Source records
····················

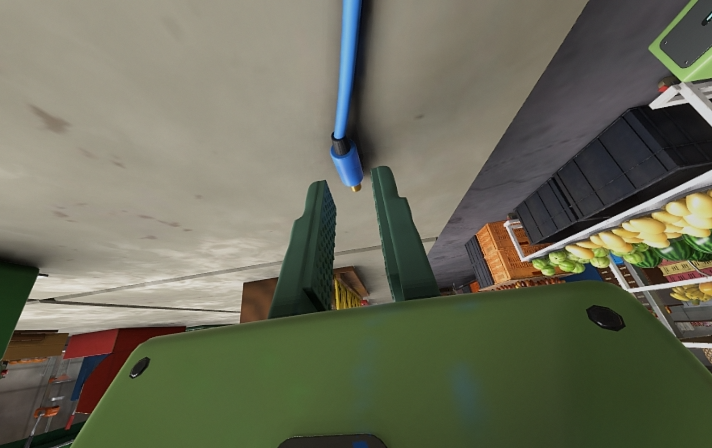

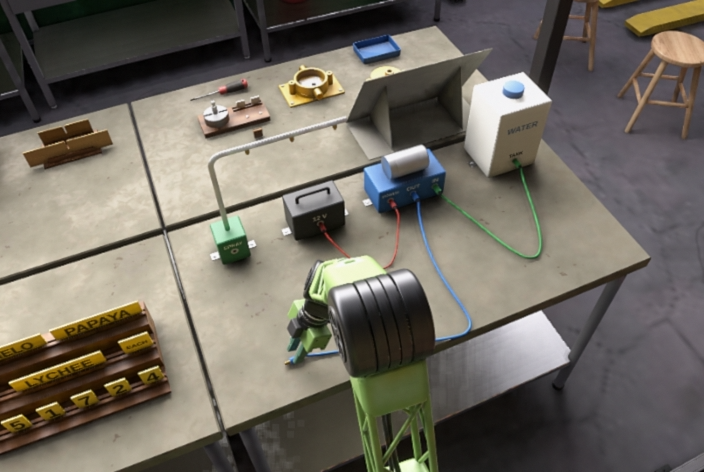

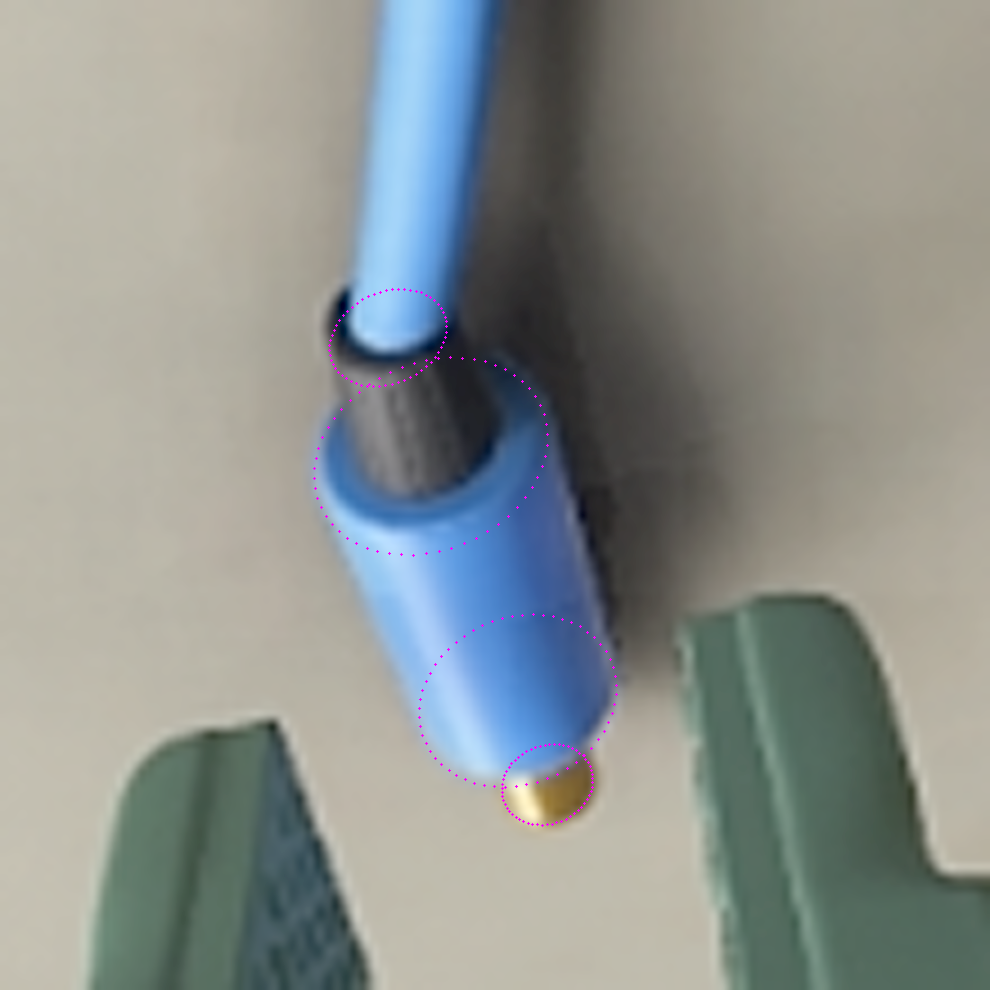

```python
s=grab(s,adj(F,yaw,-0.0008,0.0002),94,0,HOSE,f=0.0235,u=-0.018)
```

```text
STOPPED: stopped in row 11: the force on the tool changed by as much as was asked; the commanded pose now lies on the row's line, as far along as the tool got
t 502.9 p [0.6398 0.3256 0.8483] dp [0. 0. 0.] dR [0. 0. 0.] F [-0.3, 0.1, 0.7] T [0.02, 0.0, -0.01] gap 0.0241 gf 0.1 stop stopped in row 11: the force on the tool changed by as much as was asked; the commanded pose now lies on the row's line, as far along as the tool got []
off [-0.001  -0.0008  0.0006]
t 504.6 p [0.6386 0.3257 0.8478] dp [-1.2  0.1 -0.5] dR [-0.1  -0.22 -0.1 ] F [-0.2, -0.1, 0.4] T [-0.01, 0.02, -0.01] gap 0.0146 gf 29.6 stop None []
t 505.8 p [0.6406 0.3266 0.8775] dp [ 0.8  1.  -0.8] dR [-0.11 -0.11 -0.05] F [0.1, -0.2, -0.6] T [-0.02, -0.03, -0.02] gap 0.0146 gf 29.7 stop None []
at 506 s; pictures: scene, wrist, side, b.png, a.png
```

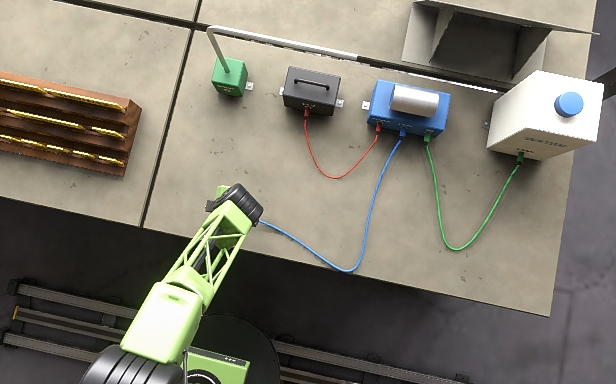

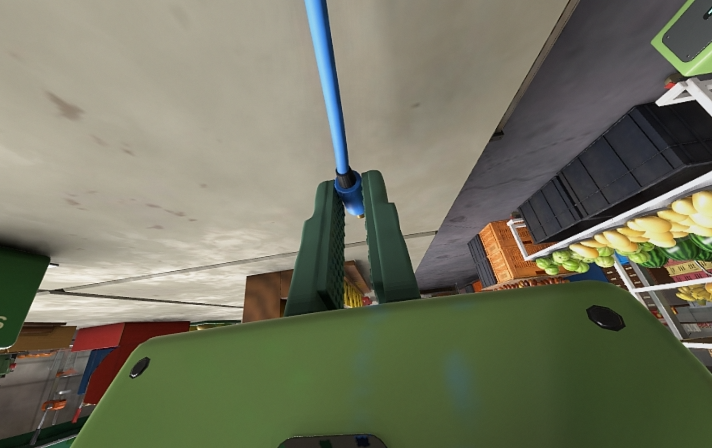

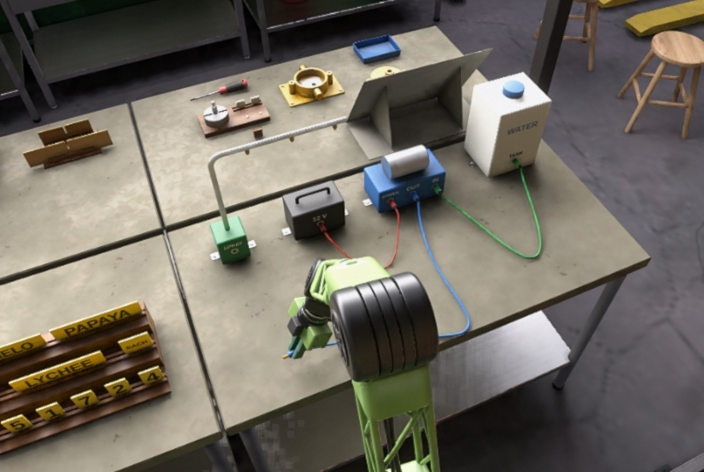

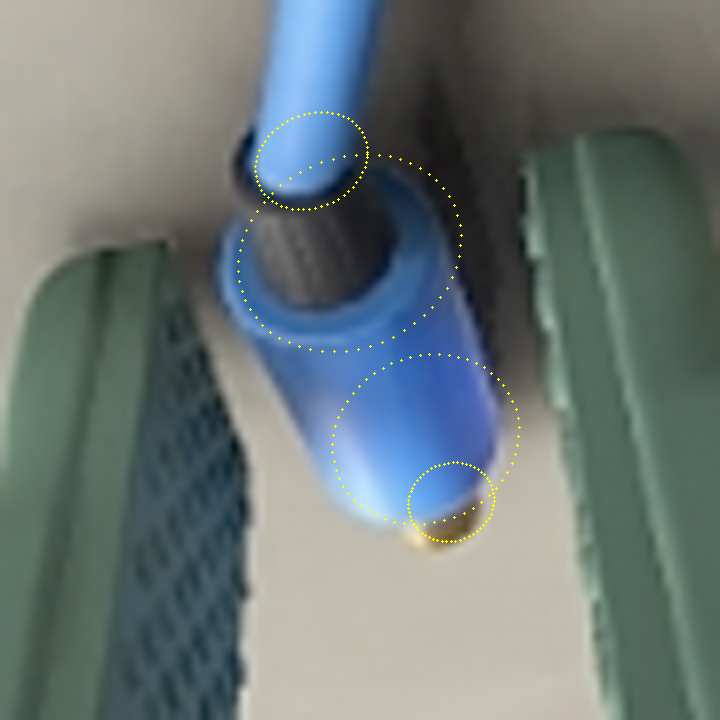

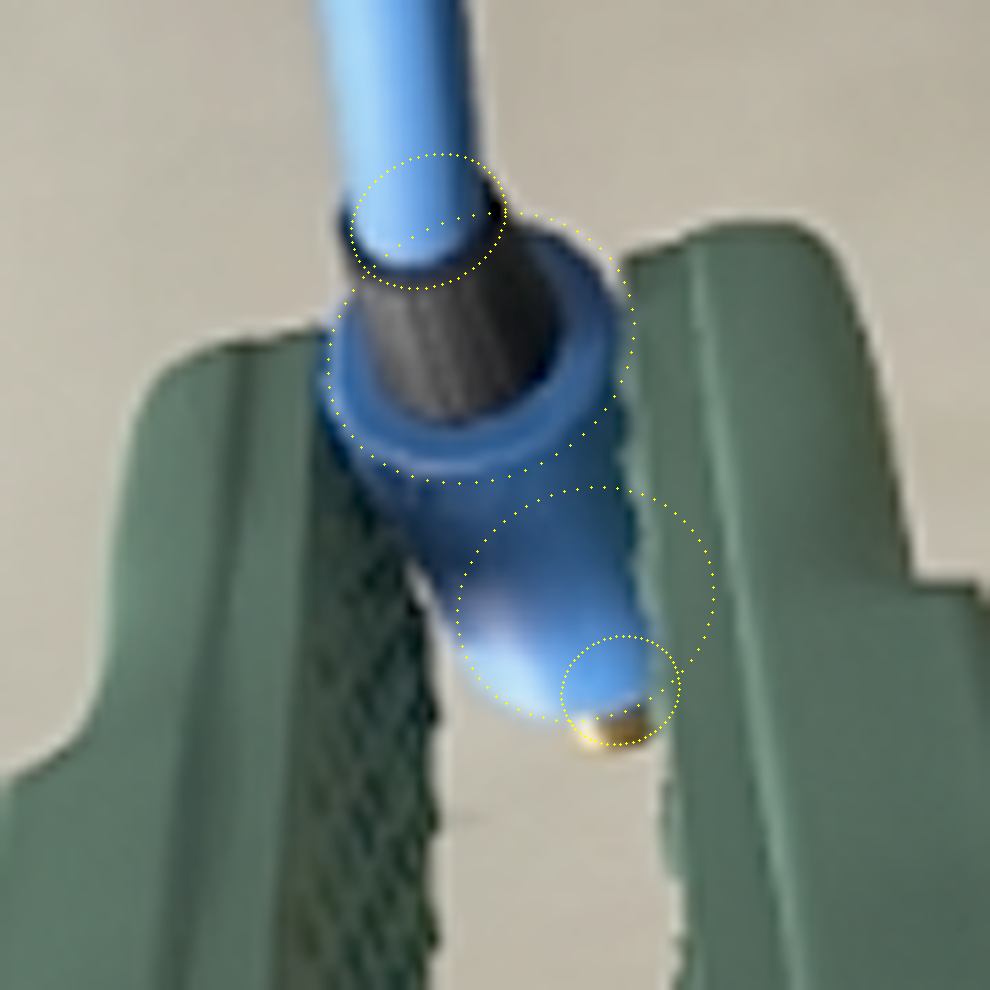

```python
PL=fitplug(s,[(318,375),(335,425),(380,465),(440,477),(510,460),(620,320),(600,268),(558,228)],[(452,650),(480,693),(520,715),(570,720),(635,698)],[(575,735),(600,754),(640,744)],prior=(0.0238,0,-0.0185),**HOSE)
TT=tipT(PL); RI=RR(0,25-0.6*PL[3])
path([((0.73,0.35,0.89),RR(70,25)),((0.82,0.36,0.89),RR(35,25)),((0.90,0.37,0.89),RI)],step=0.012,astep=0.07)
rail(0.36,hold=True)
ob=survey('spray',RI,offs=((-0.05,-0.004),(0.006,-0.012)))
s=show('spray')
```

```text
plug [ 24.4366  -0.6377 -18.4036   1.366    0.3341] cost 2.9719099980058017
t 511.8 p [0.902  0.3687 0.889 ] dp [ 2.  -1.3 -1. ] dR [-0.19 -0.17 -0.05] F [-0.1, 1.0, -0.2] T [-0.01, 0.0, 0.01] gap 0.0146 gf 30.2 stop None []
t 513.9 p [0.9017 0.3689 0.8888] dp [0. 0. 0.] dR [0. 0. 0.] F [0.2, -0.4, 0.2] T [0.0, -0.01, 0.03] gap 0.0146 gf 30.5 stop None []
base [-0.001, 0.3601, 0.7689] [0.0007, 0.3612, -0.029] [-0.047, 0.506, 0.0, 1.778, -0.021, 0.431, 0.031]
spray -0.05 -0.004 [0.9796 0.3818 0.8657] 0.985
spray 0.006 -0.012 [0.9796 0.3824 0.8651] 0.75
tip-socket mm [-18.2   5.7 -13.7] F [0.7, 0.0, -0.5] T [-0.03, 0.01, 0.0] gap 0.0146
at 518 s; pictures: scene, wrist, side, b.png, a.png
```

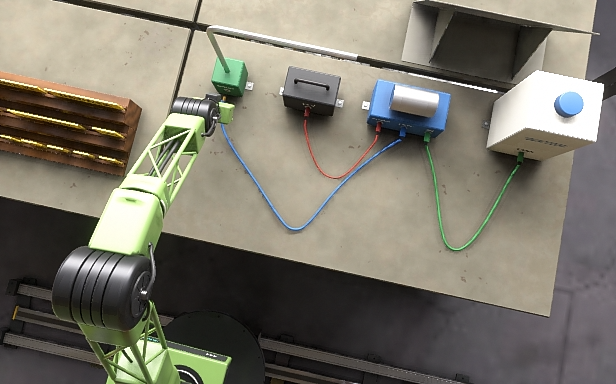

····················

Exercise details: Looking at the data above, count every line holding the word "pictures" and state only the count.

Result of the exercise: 2